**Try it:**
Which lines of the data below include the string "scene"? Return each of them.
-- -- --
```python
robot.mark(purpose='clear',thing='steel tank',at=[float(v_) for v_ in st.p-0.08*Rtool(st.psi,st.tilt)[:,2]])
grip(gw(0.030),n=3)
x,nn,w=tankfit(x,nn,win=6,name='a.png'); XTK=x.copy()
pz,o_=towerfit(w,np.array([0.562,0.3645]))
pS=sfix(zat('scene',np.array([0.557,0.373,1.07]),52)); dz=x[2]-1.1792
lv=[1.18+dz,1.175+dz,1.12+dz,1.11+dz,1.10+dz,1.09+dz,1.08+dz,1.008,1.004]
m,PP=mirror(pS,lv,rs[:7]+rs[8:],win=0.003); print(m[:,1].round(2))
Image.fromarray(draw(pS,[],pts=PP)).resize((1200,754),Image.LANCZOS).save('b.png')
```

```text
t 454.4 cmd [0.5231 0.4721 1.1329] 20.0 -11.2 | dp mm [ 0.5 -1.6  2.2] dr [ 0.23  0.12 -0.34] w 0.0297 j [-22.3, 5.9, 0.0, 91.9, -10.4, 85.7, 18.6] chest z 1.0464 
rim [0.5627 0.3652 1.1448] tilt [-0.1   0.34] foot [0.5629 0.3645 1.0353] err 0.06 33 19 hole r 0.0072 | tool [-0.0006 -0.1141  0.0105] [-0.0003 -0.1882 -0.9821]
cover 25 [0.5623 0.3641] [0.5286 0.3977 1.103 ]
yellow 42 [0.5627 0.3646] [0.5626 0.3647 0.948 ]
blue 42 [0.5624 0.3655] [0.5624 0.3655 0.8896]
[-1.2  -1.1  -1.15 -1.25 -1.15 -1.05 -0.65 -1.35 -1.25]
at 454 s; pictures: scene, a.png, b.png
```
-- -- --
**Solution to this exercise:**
pS=sfix(zat('scene',np.array([0.557,0.373,1.07]),52)); dz=x[2]-1.1792
at 454 s; pictures: scene, a.png, b.png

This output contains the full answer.